We found earlier that the cl gain for Hec is Gcl=N/(1-a+aN), so the loop transmission or FB loop gain F of course is the exact same value of a(1-N) I gave in my earlier post.

Let me try this. In the conventional circuit with forward gain A and FB path gain B (aka FB factor), the overall gain G = A/(1+AB). The FB loop gain is -AB.

Ghec = N/(1-a+aN)
divide top and bottom by (1-a)...
Ghec = [N/(1-a)] / [1 + aN/(1-a)]
this is now in the form we want.

So A maps to N/(1-a) and B maps to a. Giving FB factor = a and FB loop gain = -a.N/(1-a)
 
Hi Jan,

With all respect, I also have some trouble with your transformation (post #3552 and pic below). Although mathematically correct in the sense that if S1=S2=1, the X-fer function becomes independent of K1 (i.e. no distortion), I'm afraid your model does not reflect the real HEC, as there are a few things that bother me:
1. The expression in the FB loop contains a dependent term 1/K1, because it's also present in the forward loop (as K1).
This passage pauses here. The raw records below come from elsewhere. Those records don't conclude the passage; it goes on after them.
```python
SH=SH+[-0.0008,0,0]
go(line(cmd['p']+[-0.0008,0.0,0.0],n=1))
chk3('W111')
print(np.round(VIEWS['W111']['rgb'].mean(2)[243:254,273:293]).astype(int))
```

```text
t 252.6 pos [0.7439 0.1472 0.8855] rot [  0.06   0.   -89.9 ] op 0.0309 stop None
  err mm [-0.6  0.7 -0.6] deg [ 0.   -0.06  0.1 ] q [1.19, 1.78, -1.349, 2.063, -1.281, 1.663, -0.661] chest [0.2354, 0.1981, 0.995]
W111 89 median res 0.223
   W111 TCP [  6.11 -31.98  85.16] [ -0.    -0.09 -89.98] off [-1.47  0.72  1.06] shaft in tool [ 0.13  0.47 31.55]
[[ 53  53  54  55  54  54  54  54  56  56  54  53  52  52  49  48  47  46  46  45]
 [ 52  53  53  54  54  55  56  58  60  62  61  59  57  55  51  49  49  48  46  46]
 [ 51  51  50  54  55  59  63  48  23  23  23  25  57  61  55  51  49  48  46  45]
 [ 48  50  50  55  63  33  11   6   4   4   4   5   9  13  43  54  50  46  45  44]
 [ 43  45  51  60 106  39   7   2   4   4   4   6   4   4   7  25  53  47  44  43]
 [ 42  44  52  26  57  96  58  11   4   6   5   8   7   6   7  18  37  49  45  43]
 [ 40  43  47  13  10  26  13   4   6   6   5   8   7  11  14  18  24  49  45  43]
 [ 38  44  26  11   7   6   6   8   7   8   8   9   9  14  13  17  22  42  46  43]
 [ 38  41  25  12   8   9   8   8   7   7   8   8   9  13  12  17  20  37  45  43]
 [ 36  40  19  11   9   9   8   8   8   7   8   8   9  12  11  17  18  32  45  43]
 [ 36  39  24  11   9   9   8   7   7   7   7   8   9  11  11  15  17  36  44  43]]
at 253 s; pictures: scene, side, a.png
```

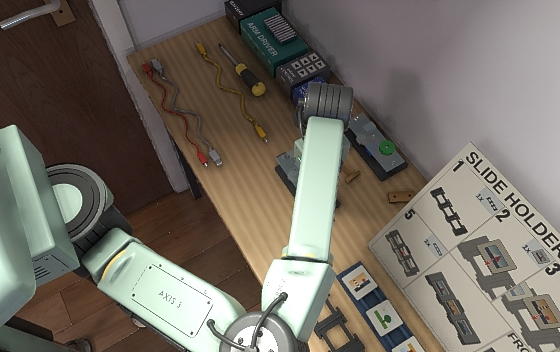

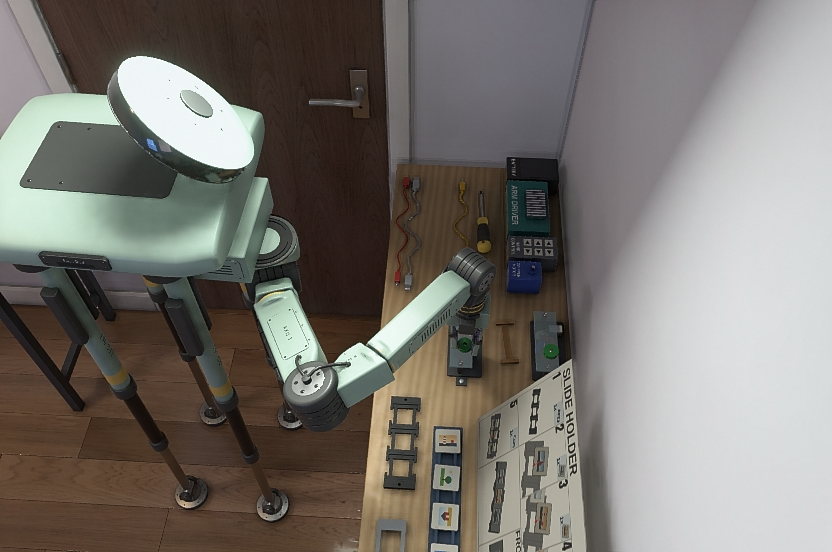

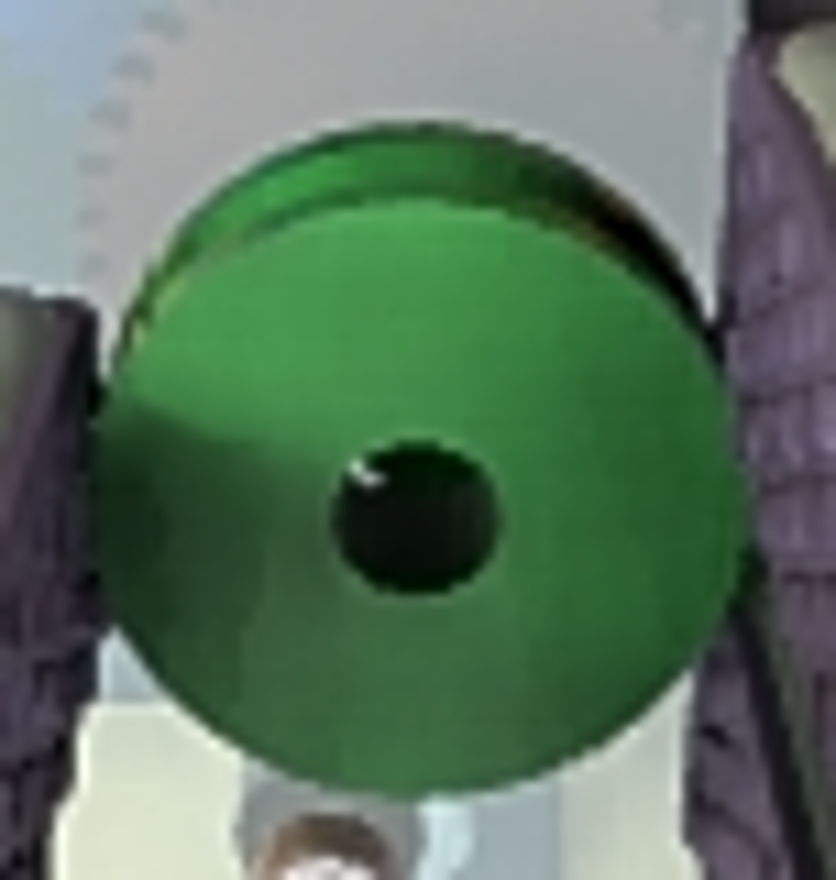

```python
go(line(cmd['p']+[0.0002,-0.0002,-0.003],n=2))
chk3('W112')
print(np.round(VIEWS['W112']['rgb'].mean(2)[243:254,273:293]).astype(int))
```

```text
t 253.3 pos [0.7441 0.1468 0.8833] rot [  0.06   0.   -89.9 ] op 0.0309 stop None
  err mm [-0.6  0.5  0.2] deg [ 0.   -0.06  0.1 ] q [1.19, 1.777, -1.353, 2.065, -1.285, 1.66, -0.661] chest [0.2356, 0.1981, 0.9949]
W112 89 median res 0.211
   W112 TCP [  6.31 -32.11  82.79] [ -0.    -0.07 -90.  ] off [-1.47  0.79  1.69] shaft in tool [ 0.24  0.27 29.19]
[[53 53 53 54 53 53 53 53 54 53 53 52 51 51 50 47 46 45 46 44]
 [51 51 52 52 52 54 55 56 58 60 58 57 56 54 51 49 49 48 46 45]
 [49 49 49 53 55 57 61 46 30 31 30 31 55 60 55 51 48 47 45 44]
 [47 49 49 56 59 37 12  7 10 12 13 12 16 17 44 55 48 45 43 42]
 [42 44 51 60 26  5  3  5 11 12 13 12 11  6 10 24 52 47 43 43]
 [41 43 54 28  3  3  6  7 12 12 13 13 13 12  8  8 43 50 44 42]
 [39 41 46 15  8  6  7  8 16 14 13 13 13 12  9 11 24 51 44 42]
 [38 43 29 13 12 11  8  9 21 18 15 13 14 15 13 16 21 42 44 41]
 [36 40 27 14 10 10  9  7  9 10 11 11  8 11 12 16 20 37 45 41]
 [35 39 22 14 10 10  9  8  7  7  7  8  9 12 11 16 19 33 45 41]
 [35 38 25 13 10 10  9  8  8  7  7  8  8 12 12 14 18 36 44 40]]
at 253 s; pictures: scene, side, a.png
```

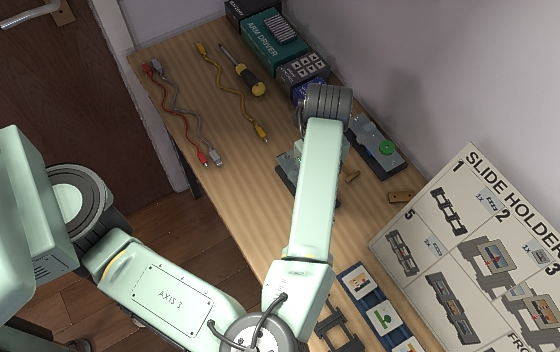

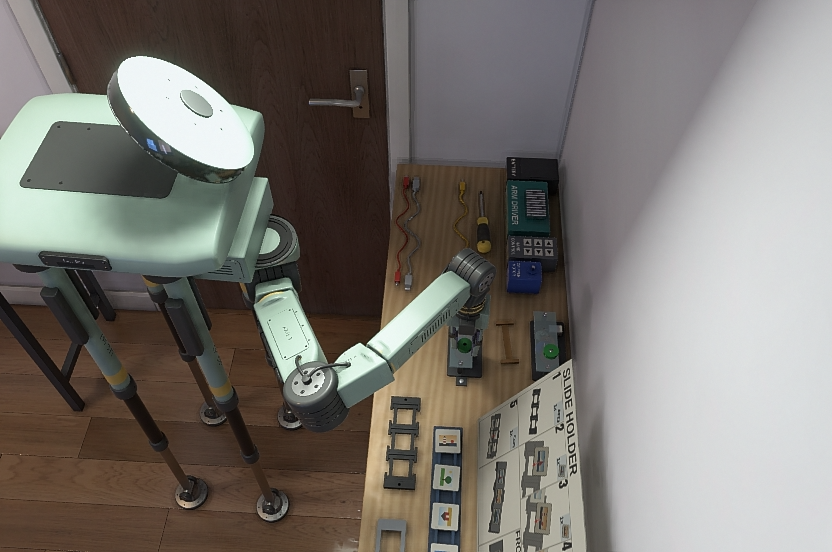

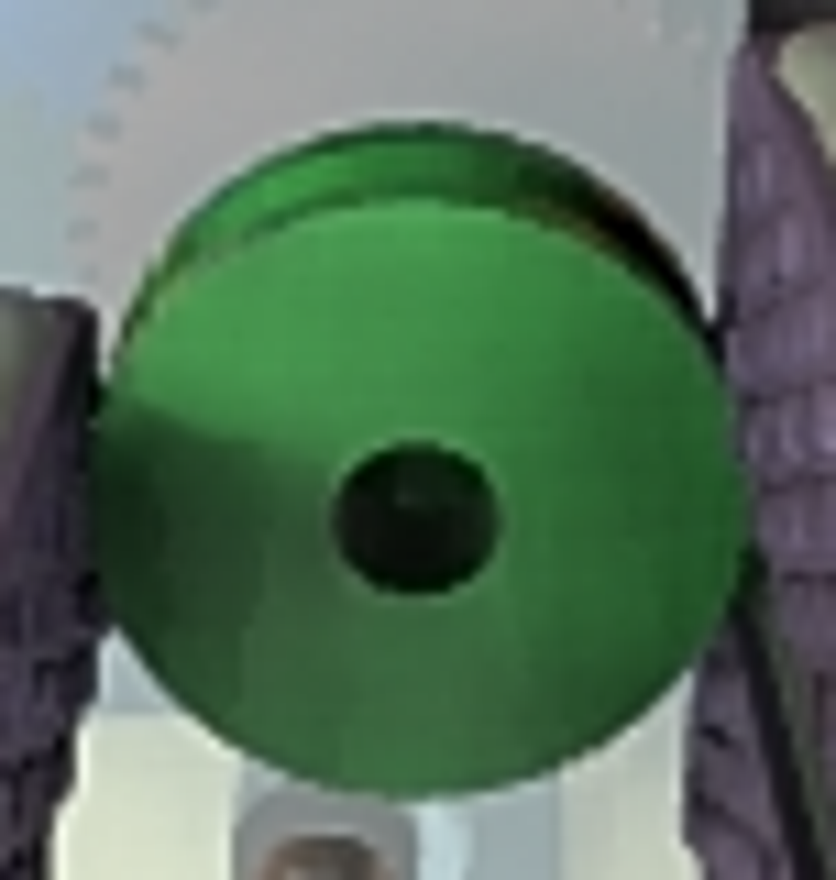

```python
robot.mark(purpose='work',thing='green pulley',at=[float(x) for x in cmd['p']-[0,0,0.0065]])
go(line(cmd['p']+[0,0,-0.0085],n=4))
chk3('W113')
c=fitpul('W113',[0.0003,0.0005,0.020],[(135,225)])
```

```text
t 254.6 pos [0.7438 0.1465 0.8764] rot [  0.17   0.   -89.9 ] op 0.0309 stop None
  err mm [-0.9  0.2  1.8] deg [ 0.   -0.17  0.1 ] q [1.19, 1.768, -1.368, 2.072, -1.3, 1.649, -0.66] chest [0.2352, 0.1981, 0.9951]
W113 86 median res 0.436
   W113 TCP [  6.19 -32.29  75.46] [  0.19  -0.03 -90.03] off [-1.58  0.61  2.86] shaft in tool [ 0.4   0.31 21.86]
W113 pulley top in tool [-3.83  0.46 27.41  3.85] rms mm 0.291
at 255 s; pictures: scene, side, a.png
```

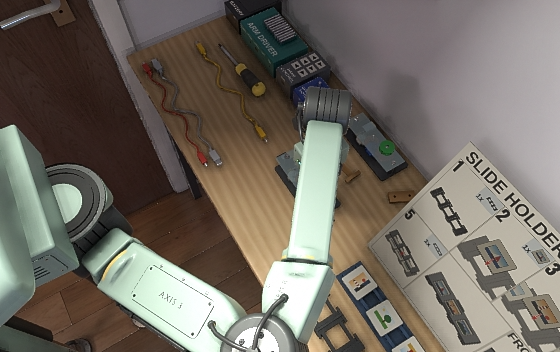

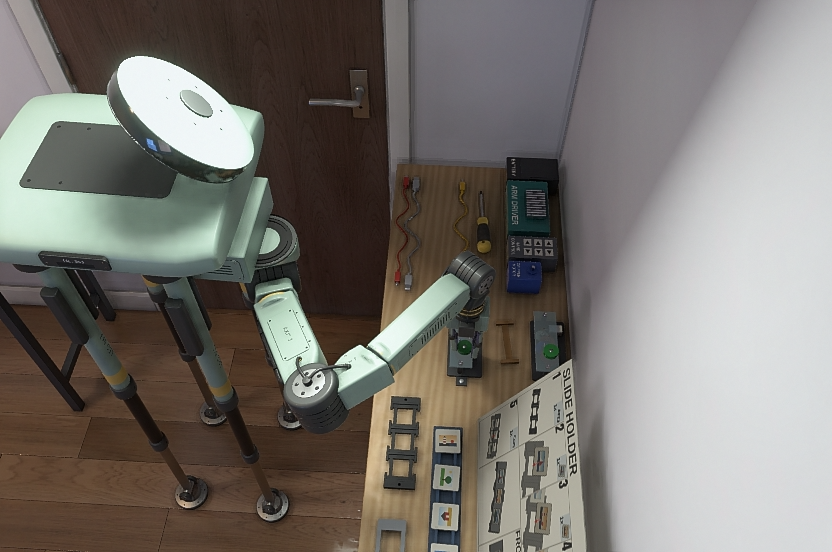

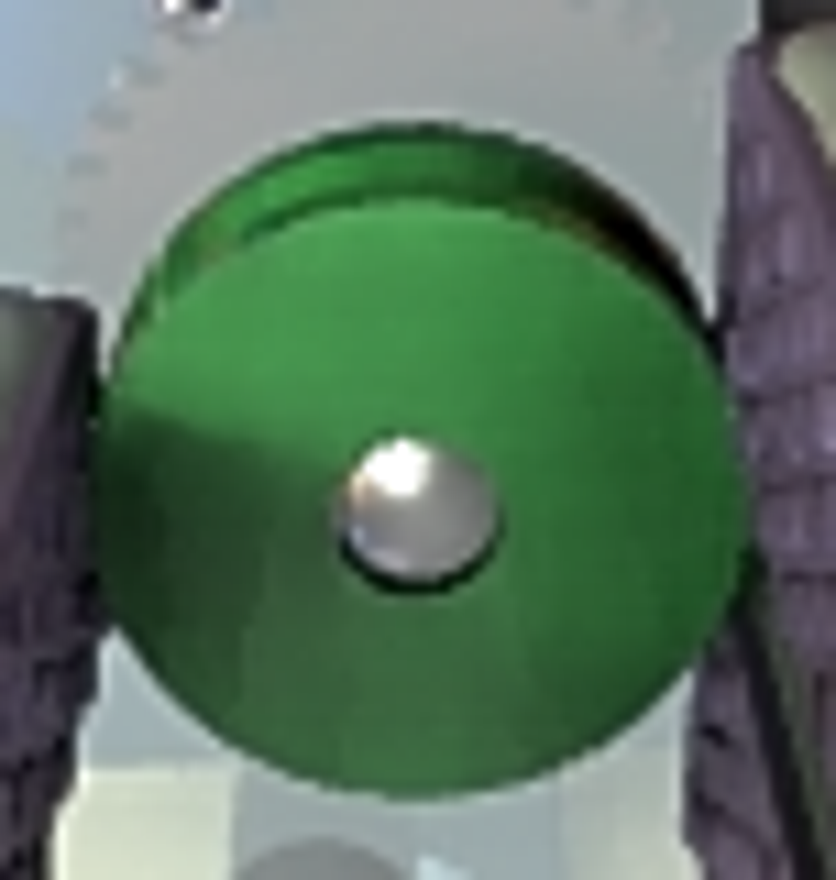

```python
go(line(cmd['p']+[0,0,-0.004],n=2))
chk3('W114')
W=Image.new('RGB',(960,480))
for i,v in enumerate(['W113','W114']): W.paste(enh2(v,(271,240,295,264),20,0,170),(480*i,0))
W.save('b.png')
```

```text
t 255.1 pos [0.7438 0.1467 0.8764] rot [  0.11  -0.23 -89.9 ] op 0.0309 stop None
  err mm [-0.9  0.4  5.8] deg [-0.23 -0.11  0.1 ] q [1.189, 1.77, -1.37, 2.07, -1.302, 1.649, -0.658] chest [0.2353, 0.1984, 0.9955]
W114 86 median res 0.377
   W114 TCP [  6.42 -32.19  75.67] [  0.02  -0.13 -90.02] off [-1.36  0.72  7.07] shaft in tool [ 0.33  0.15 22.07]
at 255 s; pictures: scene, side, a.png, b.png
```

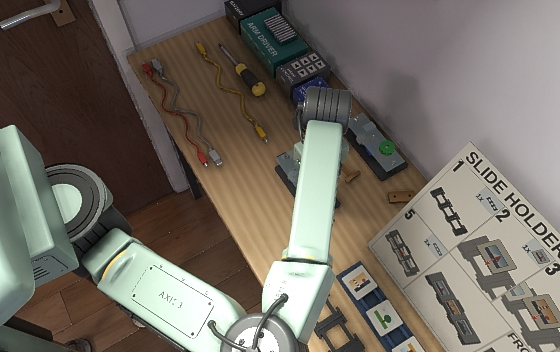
I wonder if this is 'legal'. At least it blurs the analysis.
2. The original HEC circuit doesn't contain such 1/K1 gain block (let alone that we can build such thing in real life).

For these reasons I think that Brian's transformation is more appropriate.

Regards,
Edmond.

edit: Brian's FB loop gain = -a.N/(1-a) makes clear that if a=1 we get an infinite loop gain!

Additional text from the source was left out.